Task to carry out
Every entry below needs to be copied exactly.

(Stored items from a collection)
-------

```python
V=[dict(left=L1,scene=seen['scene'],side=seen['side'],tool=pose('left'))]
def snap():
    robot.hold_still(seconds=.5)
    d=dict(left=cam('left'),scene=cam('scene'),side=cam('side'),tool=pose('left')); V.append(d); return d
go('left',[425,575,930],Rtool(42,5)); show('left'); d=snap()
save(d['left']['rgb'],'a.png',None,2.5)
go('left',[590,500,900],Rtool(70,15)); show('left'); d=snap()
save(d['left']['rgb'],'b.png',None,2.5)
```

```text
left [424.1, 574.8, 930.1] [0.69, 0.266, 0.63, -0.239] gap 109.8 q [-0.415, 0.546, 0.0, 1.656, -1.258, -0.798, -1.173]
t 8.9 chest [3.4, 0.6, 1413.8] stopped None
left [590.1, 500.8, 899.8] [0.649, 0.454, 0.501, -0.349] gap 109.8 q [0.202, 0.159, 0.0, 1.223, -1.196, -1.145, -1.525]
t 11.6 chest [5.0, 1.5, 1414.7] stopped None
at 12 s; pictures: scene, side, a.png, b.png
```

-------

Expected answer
```python
V=[dict(left=L1,scene=seen['scene'],side=seen['side'],tool=pose('left'))]
def snap():
    robot.hold_still(seconds=.5)
    d=dict(left=cam('left'),scene=cam('scene'),side=cam('side'),tool=pose('left')); V.append(d); return d
go('left',[425,575,930],Rtool(42,5)); show('left'); d=snap()
save(d['left']['rgb'],'a.png',None,2.5)
go('left',[590,500,900],Rtool(70,15)); show('left'); d=snap()
save(d['left']['rgb'],'b.png',None,2.5)
```

```text
left [424.1, 574.8, 930.1] [0.69, 0.266, 0.63, -0.239] gap 109.8 q [-0.415, 0.546, 0.0, 1.656, -1.258, -0.798, -1.173]
t 8.9 chest [3.4, 0.6, 1413.8] stopped None
left [590.1, 500.8, 899.8] [0.649, 0.454, 0.501, -0.349] gap 109.8 q [0.202, 0.159, 0.0, 1.223, -1.196, -1.145, -1.525]
t 11.6 chest [5.0, 1.5, 1414.7] stopped None
at 12 s; pictures: scene, side, a.png, b.png
```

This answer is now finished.